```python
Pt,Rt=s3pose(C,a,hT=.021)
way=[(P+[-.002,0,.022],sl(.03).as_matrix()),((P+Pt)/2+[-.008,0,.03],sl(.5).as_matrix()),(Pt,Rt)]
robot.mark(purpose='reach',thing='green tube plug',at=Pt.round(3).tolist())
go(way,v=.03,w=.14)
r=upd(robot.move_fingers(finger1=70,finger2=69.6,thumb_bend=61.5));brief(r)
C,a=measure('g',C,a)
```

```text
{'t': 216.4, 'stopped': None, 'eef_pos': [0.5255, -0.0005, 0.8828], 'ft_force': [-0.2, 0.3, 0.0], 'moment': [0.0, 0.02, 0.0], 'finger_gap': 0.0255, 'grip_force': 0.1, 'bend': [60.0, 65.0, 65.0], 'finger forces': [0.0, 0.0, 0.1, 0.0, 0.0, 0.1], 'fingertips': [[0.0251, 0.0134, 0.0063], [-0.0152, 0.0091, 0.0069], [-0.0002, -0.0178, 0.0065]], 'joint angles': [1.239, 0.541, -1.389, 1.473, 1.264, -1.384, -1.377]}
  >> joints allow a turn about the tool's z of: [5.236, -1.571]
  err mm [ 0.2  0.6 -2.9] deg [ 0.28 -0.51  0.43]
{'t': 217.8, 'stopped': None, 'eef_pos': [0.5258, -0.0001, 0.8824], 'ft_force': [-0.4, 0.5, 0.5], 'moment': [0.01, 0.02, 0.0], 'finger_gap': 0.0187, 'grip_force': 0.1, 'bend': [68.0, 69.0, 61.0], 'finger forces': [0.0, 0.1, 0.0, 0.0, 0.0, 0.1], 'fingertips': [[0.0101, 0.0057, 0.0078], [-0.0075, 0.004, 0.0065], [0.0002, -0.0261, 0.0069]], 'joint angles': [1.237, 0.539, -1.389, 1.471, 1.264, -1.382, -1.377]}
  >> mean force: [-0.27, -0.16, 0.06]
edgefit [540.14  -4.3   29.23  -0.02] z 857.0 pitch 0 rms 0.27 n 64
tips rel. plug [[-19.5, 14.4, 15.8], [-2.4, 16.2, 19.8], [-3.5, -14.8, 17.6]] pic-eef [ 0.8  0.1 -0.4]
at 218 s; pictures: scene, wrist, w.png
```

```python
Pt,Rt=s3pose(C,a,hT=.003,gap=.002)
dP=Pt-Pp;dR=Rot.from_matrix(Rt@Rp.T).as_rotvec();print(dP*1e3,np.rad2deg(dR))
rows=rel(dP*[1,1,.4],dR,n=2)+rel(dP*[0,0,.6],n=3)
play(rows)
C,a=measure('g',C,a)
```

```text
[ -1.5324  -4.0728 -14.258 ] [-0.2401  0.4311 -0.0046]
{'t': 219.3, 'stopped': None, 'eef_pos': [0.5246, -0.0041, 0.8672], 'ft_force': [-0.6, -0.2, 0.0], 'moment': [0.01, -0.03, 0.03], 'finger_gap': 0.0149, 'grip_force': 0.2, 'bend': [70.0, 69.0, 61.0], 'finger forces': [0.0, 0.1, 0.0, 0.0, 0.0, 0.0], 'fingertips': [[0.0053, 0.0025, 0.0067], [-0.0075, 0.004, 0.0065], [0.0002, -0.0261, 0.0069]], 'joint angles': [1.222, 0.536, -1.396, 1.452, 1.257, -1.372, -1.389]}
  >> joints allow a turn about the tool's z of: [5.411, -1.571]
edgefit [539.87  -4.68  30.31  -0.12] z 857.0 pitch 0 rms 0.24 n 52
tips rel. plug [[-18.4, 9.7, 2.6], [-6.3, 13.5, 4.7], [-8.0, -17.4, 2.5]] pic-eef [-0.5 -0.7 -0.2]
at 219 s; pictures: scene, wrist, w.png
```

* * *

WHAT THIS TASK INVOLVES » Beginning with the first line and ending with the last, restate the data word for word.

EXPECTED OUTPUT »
```python
Pt,Rt=s3pose(C,a,hT=.021)
way=[(P+[-.002,0,.022],sl(.03).as_matrix()),((P+Pt)/2+[-.008,0,.03],sl(.5).as_matrix()),(Pt,Rt)]
robot.mark(purpose='reach',thing='green tube plug',at=Pt.round(3).tolist())
go(way,v=.03,w=.14)
r=upd(robot.move_fingers(finger1=70,finger2=69.6,thumb_bend=61.5));brief(r)
C,a=measure('g',C,a)
```

```text
{'t': 216.4, 'stopped': None, 'eef_pos': [0.5255, -0.0005, 0.8828], 'ft_force': [-0.2, 0.3, 0.0], 'moment': [0.0, 0.02, 0.0], 'finger_gap': 0.0255, 'grip_force': 0.1, 'bend': [60.0, 65.0, 65.0], 'finger forces': [0.0, 0.0, 0.1, 0.0, 0.0, 0.1], 'fingertips': [[0.0251, 0.0134, 0.0063], [-0.0152, 0.0091, 0.0069], [-0.0002, -0.0178, 0.0065]], 'joint angles': [1.239, 0.541, -1.389, 1.473, 1.264, -1.384, -1.377]}
  >> joints allow a turn about the tool's z of: [5.236, -1.571]
  err mm [ 0.2  0.6 -2.9] deg [ 0.28 -0.51  0.43]
{'t': 217.8, 'stopped': None, 'eef_pos': [0.5258, -0.0001, 0.8824], 'ft_force': [-0.4, 0.5, 0.5], 'moment': [0.01, 0.02, 0.0], 'finger_gap': 0.0187, 'grip_force': 0.1, 'bend': [68.0, 69.0, 61.0], 'finger forces': [0.0, 0.1, 0.0, 0.0, 0.0, 0.1], 'fingertips': [[0.0101, 0.0057, 0.0078], [-0.0075, 0.004, 0.0065], [0.0002, -0.0261, 0.0069]], 'joint angles': [1.237, 0.539, -1.389, 1.471, 1.264, -1.382, -1.377]}
  >> mean force: [-0.27, -0.16, 0.06]
edgefit [540.14  -4.3   29.23  -0.02] z 857.0 pitch 0 rms 0.27 n 64
tips rel. plug [[-19.5, 14.4, 15.8], [-2.4, 16.2, 19.8], [-3.5, -14.8, 17.6]] pic-eef [ 0.8  0.1 -0.4]
at 218 s; pictures: scene, wrist, w.png
```

```python
Pt,Rt=s3pose(C,a,hT=.003,gap=.002)
dP=Pt-Pp;dR=Rot.from_matrix(Rt@Rp.T).as_rotvec();print(dP*1e3,np.rad2deg(dR))
rows=rel(dP*[1,1,.4],dR,n=2)+rel(dP*[0,0,.6],n=3)
play(rows)
C,a=measure('g',C,a)
```

```text
[ -1.5324  -4.0728 -14.258 ] [-0.2401  0.4311 -0.0046]
{'t': 219.3, 'stopped': None, 'eef_pos': [0.5246, -0.0041, 0.8672], 'ft_force': [-0.6, -0.2, 0.0], 'moment': [0.01, -0.03, 0.03], 'finger_gap': 0.0149, 'grip_force': 0.2, 'bend': [70.0, 69.0, 61.0], 'finger forces': [0.0, 0.1, 0.0, 0.0, 0.0, 0.0], 'fingertips': [[0.0053, 0.0025, 0.0067], [-0.0075, 0.004, 0.0065], [0.0002, -0.0261, 0.0069]], 'joint angles': [1.222, 0.536, -1.396, 1.452, 1.257, -1.372, -1.389]}
  >> joints allow a turn about the tool's z of: [5.411, -1.571]
edgefit [539.87  -4.68  30.31  -0.12] z 857.0 pitch 0 rms 0.24 n 52
tips rel. plug [[-18.4, 9.7, 2.6], [-6.3, 13.5, 4.7], [-8.0, -17.4, 2.5]] pic-eef [-0.5 -0.7 -0.2]
at 219 s; pictures: scene, wrist, w.png
```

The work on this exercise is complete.